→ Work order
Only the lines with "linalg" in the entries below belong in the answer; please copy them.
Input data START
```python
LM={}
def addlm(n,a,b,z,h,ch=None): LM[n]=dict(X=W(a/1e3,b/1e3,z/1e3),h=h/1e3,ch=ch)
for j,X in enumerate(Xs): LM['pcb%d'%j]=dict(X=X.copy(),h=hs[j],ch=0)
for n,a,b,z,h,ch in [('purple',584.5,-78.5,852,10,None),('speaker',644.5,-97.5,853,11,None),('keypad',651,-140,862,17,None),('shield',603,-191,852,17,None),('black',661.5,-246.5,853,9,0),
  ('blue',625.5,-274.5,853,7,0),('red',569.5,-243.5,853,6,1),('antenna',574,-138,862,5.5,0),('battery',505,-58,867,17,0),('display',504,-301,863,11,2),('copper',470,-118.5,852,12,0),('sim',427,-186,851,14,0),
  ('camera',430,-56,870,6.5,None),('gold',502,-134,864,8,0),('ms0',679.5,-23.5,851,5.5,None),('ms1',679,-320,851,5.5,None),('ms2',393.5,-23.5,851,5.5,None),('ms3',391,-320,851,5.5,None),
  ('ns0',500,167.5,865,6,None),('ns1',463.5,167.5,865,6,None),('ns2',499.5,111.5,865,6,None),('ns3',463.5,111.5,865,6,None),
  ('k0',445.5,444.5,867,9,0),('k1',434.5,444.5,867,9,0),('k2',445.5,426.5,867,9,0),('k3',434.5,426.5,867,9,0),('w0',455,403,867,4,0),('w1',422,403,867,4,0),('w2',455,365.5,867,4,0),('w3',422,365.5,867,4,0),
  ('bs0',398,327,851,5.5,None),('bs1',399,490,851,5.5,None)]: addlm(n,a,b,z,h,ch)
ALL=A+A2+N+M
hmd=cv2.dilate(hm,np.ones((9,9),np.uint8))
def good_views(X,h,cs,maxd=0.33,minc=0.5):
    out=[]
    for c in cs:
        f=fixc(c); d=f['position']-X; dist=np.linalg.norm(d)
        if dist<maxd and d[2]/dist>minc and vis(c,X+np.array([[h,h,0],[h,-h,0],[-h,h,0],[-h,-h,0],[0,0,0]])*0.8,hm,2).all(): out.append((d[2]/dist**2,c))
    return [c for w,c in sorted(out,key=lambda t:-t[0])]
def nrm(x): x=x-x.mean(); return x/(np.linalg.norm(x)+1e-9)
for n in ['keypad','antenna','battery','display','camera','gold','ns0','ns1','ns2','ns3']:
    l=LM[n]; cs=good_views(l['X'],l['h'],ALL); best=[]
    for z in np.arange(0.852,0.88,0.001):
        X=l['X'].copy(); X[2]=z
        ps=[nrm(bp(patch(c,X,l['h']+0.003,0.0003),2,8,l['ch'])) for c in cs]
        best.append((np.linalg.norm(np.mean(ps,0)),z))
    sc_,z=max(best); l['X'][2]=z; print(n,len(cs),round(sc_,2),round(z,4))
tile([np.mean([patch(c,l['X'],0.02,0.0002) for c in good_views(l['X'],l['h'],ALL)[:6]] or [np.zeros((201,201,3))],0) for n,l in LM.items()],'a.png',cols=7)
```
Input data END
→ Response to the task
        f=fixc(c); d=f['position']-X; dist=np.linalg.norm(d)
def nrm(x): x=x-x.mean(); return x/(np.linalg.norm(x)+1e-9)
        best.append((np.linalg.norm(np.mean(ps,0)),z))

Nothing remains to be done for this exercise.